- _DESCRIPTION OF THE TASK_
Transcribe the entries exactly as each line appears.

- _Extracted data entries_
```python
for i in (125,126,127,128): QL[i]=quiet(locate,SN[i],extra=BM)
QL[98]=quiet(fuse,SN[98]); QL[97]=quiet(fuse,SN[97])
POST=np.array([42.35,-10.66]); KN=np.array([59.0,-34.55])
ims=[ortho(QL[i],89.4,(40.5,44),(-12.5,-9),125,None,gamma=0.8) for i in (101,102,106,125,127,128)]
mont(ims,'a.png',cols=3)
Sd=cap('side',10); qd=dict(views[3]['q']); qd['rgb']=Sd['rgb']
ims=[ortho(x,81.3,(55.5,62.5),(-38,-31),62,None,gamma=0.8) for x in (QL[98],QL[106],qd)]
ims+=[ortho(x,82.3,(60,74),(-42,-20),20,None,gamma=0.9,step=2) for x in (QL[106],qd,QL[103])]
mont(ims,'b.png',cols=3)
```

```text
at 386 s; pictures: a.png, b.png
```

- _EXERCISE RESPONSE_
```python
for i in (125,126,127,128): QL[i]=quiet(locate,SN[i],extra=BM)
QL[98]=quiet(fuse,SN[98]); QL[97]=quiet(fuse,SN[97])
POST=np.array([42.35,-10.66]); KN=np.array([59.0,-34.55])
ims=[ortho(QL[i],89.4,(40.5,44),(-12.5,-9),125,None,gamma=0.8) for i in (101,102,106,125,127,128)]
mont(ims,'a.png',cols=3)
Sd=cap('side',10); qd=dict(views[3]['q']); qd['rgb']=Sd['rgb']
ims=[ortho(x,81.3,(55.5,62.5),(-38,-31),62,None,gamma=0.8) for x in (QL[98],QL[106],qd)]
ims+=[ortho(x,82.3,(60,74),(-42,-20),20,None,gamma=0.9,step=2) for x in (QL[106],qd,QL[103])]
mont(ims,'b.png',cols=3)
```

```text
at 386 s; pictures: a.png, b.png
```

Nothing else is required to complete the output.